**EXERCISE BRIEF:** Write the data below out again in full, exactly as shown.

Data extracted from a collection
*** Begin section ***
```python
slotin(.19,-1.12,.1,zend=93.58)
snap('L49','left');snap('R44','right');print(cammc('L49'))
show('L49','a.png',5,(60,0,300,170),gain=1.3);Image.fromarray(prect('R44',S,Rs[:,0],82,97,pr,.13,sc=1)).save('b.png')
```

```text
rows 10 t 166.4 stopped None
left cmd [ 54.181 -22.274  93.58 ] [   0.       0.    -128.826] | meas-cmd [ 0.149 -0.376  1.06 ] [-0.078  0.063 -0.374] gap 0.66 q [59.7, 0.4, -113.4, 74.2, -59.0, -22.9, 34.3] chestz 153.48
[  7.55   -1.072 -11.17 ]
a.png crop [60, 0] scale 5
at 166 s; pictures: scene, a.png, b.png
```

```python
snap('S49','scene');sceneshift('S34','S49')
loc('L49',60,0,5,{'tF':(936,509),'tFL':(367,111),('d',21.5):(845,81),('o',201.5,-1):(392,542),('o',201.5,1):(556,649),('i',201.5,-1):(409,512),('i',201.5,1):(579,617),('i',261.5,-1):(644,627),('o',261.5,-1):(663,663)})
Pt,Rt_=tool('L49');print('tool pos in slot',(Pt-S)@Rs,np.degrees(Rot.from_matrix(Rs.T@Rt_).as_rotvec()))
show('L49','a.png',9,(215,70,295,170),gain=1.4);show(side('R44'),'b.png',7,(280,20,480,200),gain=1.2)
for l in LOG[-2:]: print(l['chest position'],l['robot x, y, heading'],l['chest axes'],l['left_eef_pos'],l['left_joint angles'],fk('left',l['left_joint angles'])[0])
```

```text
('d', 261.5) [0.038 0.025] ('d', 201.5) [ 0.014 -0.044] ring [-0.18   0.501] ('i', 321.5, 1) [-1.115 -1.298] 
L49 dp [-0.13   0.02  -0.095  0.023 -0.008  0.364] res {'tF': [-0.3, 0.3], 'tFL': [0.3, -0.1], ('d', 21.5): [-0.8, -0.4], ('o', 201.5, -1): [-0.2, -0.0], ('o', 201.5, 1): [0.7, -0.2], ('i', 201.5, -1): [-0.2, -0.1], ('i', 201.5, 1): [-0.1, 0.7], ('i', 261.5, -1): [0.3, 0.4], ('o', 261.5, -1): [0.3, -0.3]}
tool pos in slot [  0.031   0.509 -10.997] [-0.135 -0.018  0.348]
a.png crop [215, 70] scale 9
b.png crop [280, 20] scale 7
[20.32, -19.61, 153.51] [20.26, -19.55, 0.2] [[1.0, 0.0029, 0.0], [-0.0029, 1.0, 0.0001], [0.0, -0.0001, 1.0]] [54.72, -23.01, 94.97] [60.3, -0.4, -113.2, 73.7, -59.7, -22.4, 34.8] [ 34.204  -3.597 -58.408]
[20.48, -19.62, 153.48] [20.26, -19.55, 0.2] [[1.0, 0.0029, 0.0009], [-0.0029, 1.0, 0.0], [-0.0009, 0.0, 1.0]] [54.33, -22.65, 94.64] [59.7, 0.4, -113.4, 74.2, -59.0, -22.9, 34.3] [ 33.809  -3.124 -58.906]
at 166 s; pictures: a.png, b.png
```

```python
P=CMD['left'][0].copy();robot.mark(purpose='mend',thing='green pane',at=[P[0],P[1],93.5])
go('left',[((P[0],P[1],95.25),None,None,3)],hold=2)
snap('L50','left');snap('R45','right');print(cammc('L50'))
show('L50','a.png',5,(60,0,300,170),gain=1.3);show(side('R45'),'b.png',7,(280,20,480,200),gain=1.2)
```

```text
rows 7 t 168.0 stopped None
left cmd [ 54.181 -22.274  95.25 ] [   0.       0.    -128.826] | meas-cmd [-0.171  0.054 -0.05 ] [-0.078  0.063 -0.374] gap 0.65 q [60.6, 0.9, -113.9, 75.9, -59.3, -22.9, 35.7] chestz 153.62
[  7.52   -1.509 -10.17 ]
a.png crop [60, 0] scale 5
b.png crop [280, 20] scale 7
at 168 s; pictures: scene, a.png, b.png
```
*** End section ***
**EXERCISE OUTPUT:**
```python
slotin(.19,-1.12,.1,zend=93.58)
snap('L49','left');snap('R44','right');print(cammc('L49'))
show('L49','a.png',5,(60,0,300,170),gain=1.3);Image.fromarray(prect('R44',S,Rs[:,0],82,97,pr,.13,sc=1)).save('b.png')
```

```text
rows 10 t 166.4 stopped None
left cmd [ 54.181 -22.274  93.58 ] [   0.       0.    -128.826] | meas-cmd [ 0.149 -0.376  1.06 ] [-0.078  0.063 -0.374] gap 0.66 q [59.7, 0.4, -113.4, 74.2, -59.0, -22.9, 34.3] chestz 153.48
[  7.55   -1.072 -11.17 ]
a.png crop [60, 0] scale 5
at 166 s; pictures: scene, a.png, b.png
```

```python
snap('S49','scene');sceneshift('S34','S49')
loc('L49',60,0,5,{'tF':(936,509),'tFL':(367,111),('d',21.5):(845,81),('o',201.5,-1):(392,542),('o',201.5,1):(556,649),('i',201.5,-1):(409,512),('i',201.5,1):(579,617),('i',261.5,-1):(644,627),('o',261.5,-1):(663,663)})
Pt,Rt_=tool('L49');print('tool pos in slot',(Pt-S)@Rs,np.degrees(Rot.from_matrix(Rs.T@Rt_).as_rotvec()))
show('L49','a.png',9,(215,70,295,170),gain=1.4);show(side('R44'),'b.png',7,(280,20,480,200),gain=1.2)
for l in LOG[-2:]: print(l['chest position'],l['robot x, y, heading'],l['chest axes'],l['left_eef_pos'],l['left_joint angles'],fk('left',l['left_joint angles'])[0])
```

```text
('d', 261.5) [0.038 0.025] ('d', 201.5) [ 0.014 -0.044] ring [-0.18   0.501] ('i', 321.5, 1) [-1.115 -1.298] 
L49 dp [-0.13   0.02  -0.095  0.023 -0.008  0.364] res {'tF': [-0.3, 0.3], 'tFL': [0.3, -0.1], ('d', 21.5): [-0.8, -0.4], ('o', 201.5, -1): [-0.2, -0.0], ('o', 201.5, 1): [0.7, -0.2], ('i', 201.5, -1): [-0.2, -0.1], ('i', 201.5, 1): [-0.1, 0.7], ('i', 261.5, -1): [0.3, 0.4], ('o', 261.5, -1): [0.3, -0.3]}
tool pos in slot [  0.031   0.509 -10.997] [-0.135 -0.018  0.348]
a.png crop [215, 70] scale 9
b.png crop [280, 20] scale 7
[20.32, -19.61, 153.51] [20.26, -19.55, 0.2] [[1.0, 0.0029, 0.0], [-0.0029, 1.0, 0.0001], [0.0, -0.0001, 1.0]] [54.72, -23.01, 94.97] [60.3, -0.4, -113.2, 73.7, -59.7, -22.4, 34.8] [ 34.204  -3.597 -58.408]
[20.48, -19.62, 153.48] [20.26, -19.55, 0.2] [[1.0, 0.0029, 0.0009], [-0.0029, 1.0, 0.0], [-0.0009, 0.0, 1.0]] [54.33, -22.65, 94.64] [59.7, 0.4, -113.4, 74.2, -59.0, -22.9, 34.3] [ 33.809  -3.124 -58.906]
at 166 s; pictures: a.png, b.png
```

```python
P=CMD['left'][0].copy();robot.mark(purpose='mend',thing='green pane',at=[P[0],P[1],93.5])
go('left',[((P[0],P[1],95.25),None,None,3)],hold=2)
snap('L50','left');snap('R45','right');print(cammc('L50'))
show('L50','a.png',5,(60,0,300,170),gain=1.3);show(side('R45'),'b.png',7,(280,20,480,200),gain=1.2)
```

```text
rows 7 t 168.0 stopped None
left cmd [ 54.181 -22.274  95.25 ] [   0.       0.    -128.826] | meas-cmd [-0.171  0.054 -0.05 ] [-0.078  0.063 -0.374] gap 0.65 q [60.6, 0.9, -113.9, 75.9, -59.3, -22.9, 35.7] chestz 153.62
[  7.52   -1.509 -10.17 ]
a.png crop [60, 0] scale 5
b.png crop [280, 20] scale 7
at 168 s; pictures: scene, a.png, b.png
```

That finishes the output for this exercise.